На площади, вокруг фонтана Баркачча столпилось много народу, как и всегда. Только зимой это, по обыкновению, не туристы, а обитатели Вечного города и пригородов Рима. На испанской лестнице, невзирая на февраль месяц, сидит молодежь. Парочки целуются, попивают кофе из пластиковых стаканов, купленный в первоочередной кофейне. Проследив за моим взглядом, Маркус сообщает:
– Я возьму нам два ароматных напитка бодрости. – Ферраро, уходя, подмигивает: – Помню-помню: капучино не заказывать − баристу не шокировать!
У площади берет свое начало улица Кондотти. Она соединяет площадь Испании и Виа дель Корсо. Пока я ожидаю Марка с кофе, ненароком переношусь мысленно в то время, когда я призналась Лукасу, что он делает меня счастливой. С того дня прошло четыре месяца. Не верится, что дни так быстро летят! Начинаю сомневаться в безошибочности выходки Кьяры. Марк еще в январе писал, что у них с Лукасом после состоявшегося футбольного матча воскресла дружба. Ферраро писал мне все три месяца по прошествии той его драки с Блэнкеншипом во дворе кампуса. И молчаливой тенью бродил по коридорам больницы, когда я загремела туда, потеряв сознание. Он меня не возненавидел, вздорный характер британца не повлиял на отношение Маркуса ко мне.

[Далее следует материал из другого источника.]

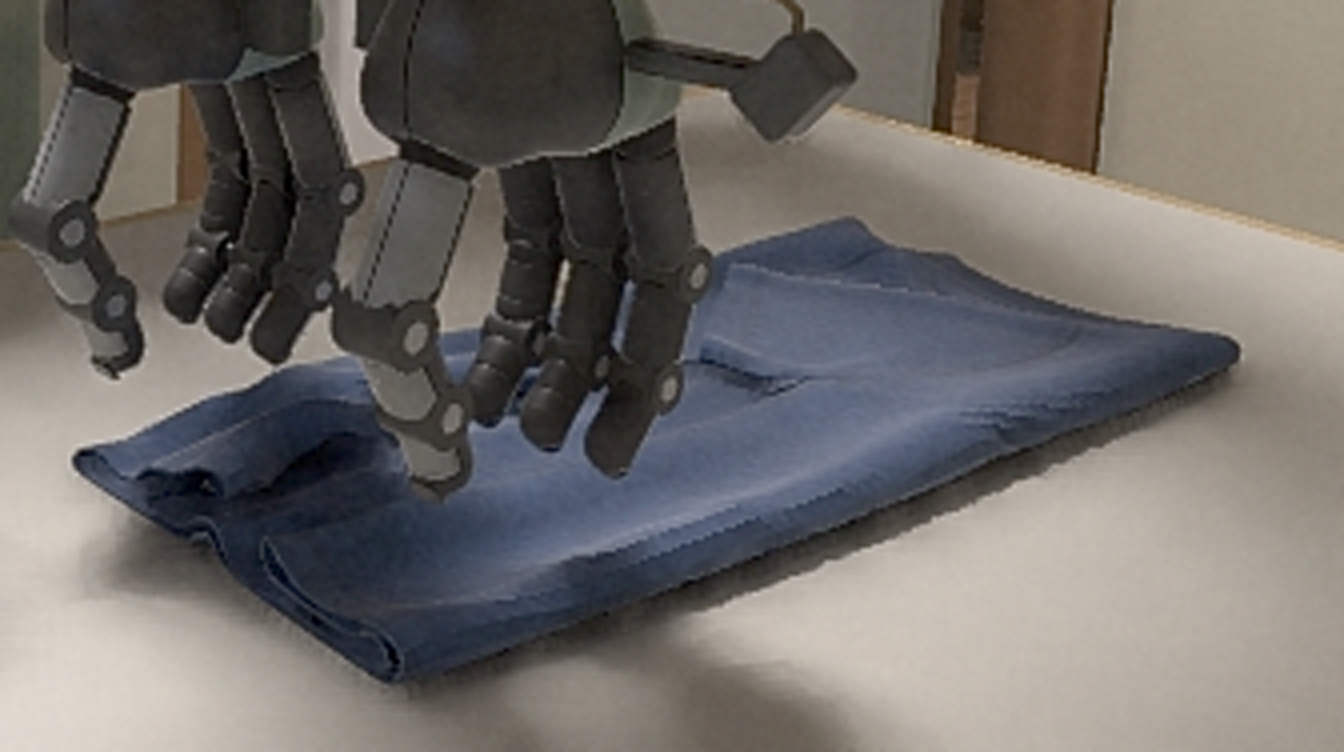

Если я правильно его поняла, фабрика по производству часов, которую отныне возглавляет Лукас, завершила свой новый проект. И теперь предстоит рекламная кампания в поддержку коллекции новых наручных часов. Правда, я не помню, в чем их особенность. Презентация − в марте… или апреле? А PR-агентство, с которым работает фабрика, вскоре должно начать съемки рекламного ролика. Сценарий уже написан, а роль предлагают… Маркусу. Партнер Лукаса посчитал Ферраро артистичным и привлекательным, чего нельзя отрицать. У него очень яркая внешность. Т
Так много изменений за такое короткое время!..
Маркус возвращается с двумя бумажными стаканчиками горячего душистого мокачино.*2* Один кофе передает мне.

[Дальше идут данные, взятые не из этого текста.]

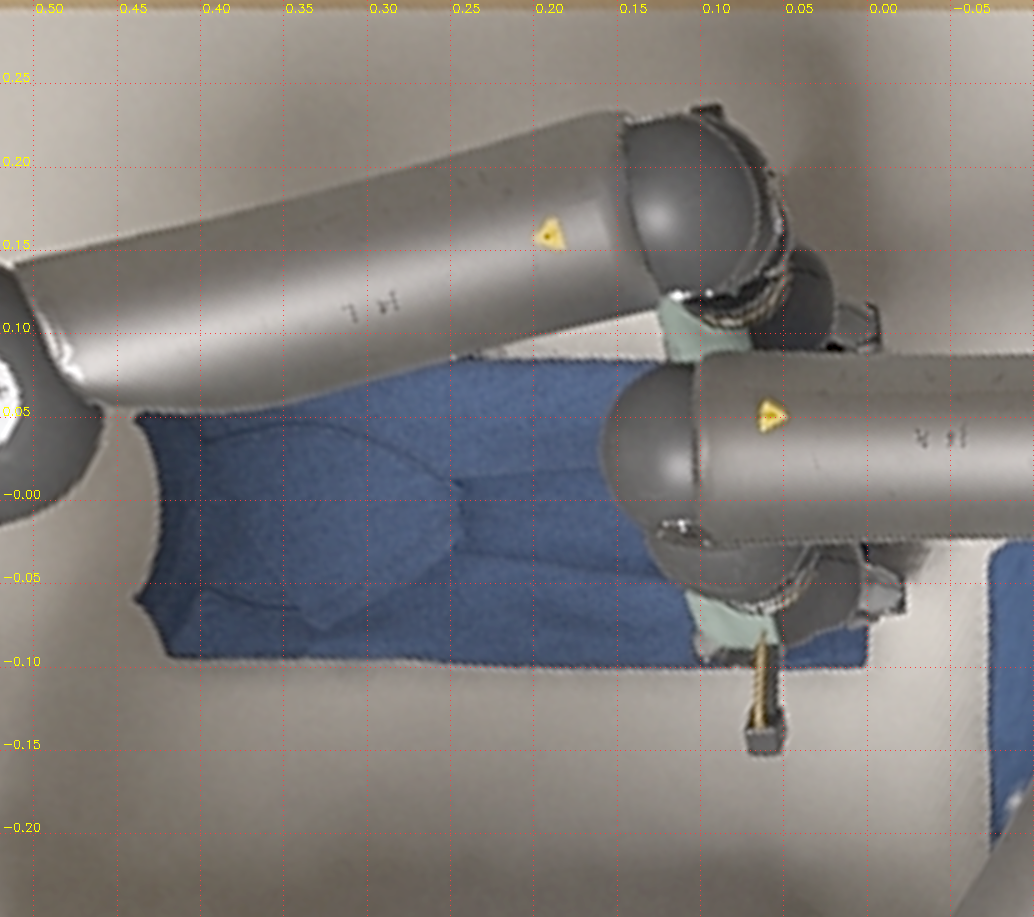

– Никак не могу привыкнуть к местным порядкам, – тихо хохочет итальянец, оглядываясь по сторонам.
Я принимаюсь заливисто смеяться.
– Что, заказал все-таки капучино?
Он мотает головой и прыскает.
– Я забыл, что латте, латтемакиато, – парень загибает пальцы свободной ладони, – тоже возбраняется спрашивать по вечерам. Но еще кое-что! – восклицает Маркус, подогревая интерес. – Заделавшись преступником я попросил в конце фрапуччино с ментолом,*3* а потом выбежал из кафетерия.

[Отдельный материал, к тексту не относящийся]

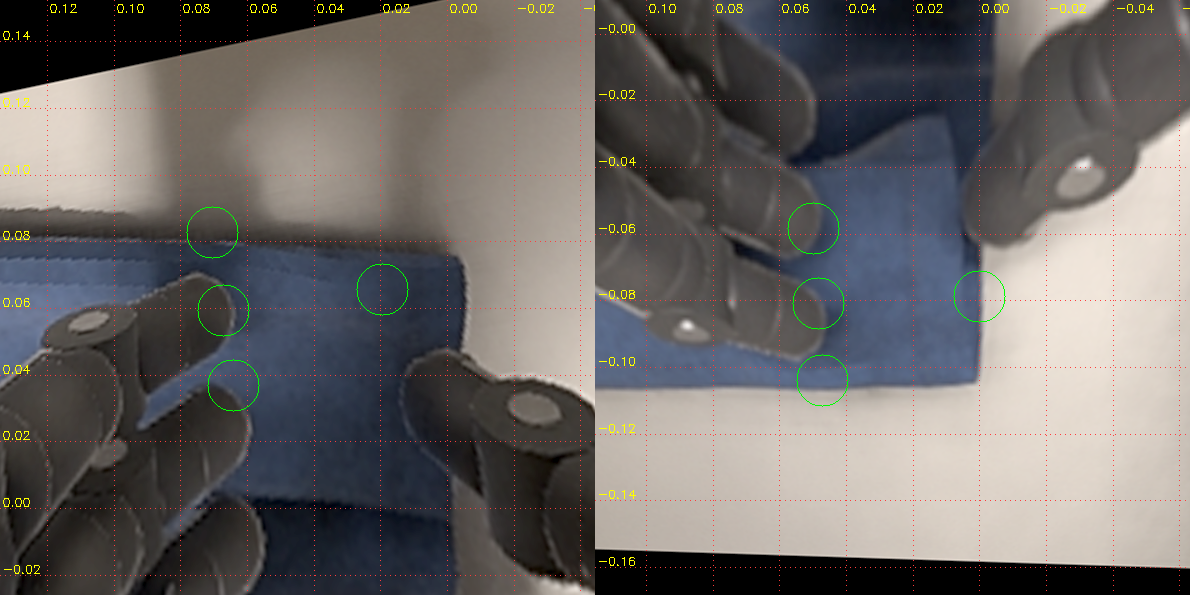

Мы оба обхохатываемся со смеху, но, смешавшись с массой мужчин и женщин на площади, не выделяемся среди других. И никто на нас не глядит изумленно, потому что в Риме люди привыкли веселиться, петь и радоваться жизни. На улице порядком холодно, лето − еще не скоро, из-за облаков, укутавших небо, не видно ни единой звезды. И здесь, в этом лучшем городе мира, его обыватели блаженствуют. В улицы, проспекты, переулки, площади Рима влюбляешься каждый раз все сильнее. Это самая большая правда.